The AI ​​version of Bommer developed by Eternos uses an internal model as well as external large language models developed by major technology companies such as Meta, OpenAI and the French company Mistral AI, said company CEO LoCascio, who previously worked with Bommer at a software company called LivePerson.

Eternos records 300 phrases that users say – such as “I love you” or “The door is open” – and then compresses that information in a two-day computer process that captures a person’s voice. Users can further train the AI ​​system by answering questions about their lives, their political views or various aspects of their personality.

The AI ​​voice, which costs $15,000 to set up, can answer questions and tell stories about a person’s life without replaying pre-recorded answers. The rights to the AI ​​belong to the person it was trained on, and it can be treated like an asset and passed on to other family members, LoCascio said. The technology companies “can’t get their hands on it.”

Because Bommer was running out of time, he fed the AI ​​phrases and sentences – all in German – “to give the AI ​​the ability to not only synthesize my voice in flat mode, but also to capture emotions and moods in the voice.” And indeed, the AI ​​voicebot bears a certain resemblance to Bommer’s voice, although it omits the “hmms” and “ehs” and the mid-sentence pauses of its natural cadence.

Bommer was sitting on a sofa, next to him on a small desk was a tablet and a microphone connected to a laptop. Painkillers were being administered to him via an infusion. He opened the newly created software and pretended to be his wife to show how it worked.

He asked his AI voicebot if it remembered their first date 12 years ago.

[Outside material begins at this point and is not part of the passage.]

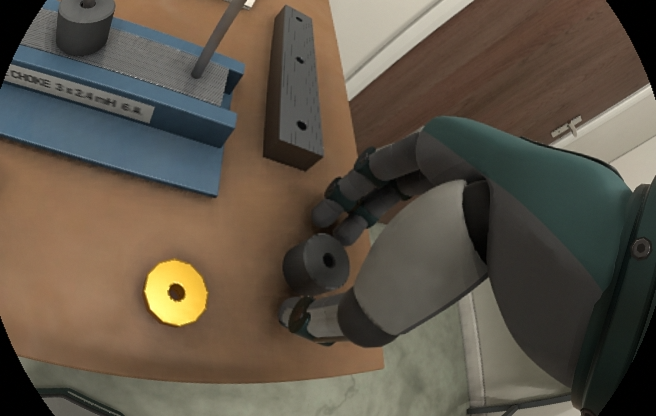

“Yes, I remember it very, very well,” the voice on the computer replied. “We met online and I really wanted to get to know you. I had the feeling that you would be a great match for me – and in the end that turned out to be 100% true.”

Bommer is excited about his AI personality and says it is only a matter of time before the AI ​​voice will sound more human and even more like himself. He can imagine that there will also be an avatar of him in the future and that his family members will one day be able to meet him in a virtual space.

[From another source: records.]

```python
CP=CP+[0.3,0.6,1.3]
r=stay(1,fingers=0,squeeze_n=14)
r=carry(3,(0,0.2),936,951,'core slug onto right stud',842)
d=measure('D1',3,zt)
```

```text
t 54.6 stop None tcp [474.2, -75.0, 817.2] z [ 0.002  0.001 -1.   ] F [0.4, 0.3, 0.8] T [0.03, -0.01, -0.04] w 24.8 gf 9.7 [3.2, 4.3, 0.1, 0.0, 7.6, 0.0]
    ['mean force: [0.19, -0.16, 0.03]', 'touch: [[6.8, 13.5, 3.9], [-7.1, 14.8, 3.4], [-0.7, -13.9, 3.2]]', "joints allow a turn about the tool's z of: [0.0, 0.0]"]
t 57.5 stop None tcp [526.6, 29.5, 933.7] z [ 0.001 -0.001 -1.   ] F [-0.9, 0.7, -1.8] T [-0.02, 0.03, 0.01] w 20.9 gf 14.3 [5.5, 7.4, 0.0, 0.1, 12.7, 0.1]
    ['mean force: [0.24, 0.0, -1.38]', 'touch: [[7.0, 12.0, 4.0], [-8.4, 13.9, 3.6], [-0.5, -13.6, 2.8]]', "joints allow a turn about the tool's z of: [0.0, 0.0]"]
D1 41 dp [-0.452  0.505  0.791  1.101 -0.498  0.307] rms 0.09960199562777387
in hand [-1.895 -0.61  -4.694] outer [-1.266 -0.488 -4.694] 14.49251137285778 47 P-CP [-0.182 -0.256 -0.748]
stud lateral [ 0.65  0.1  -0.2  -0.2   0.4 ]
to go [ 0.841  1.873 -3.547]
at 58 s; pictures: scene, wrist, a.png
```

In the case of his 61-year-old wife, he does not believe that she would find it difficult to cope with the loss.

“Imagine it’s in a drawer somewhere. When you need it, you can take it out. When you don’t need it, just leave it there,” he said to her as she sat down next to him on the sofa.

Anett Bommer herself, however, is rather skeptical about the new software and its use after the death of her husband.

At the moment, she is more likely to imagine herself sitting on the couch with a glass of wine, hugging one of her husband’s old sweaters and remembering him than she feels the need to talk to him via the AI ​​voice bot – at least not during the initial phase of grief.

“But then again, who knows what it will be like when he’s gone,” she said, taking her husband’s hand and glancing at him.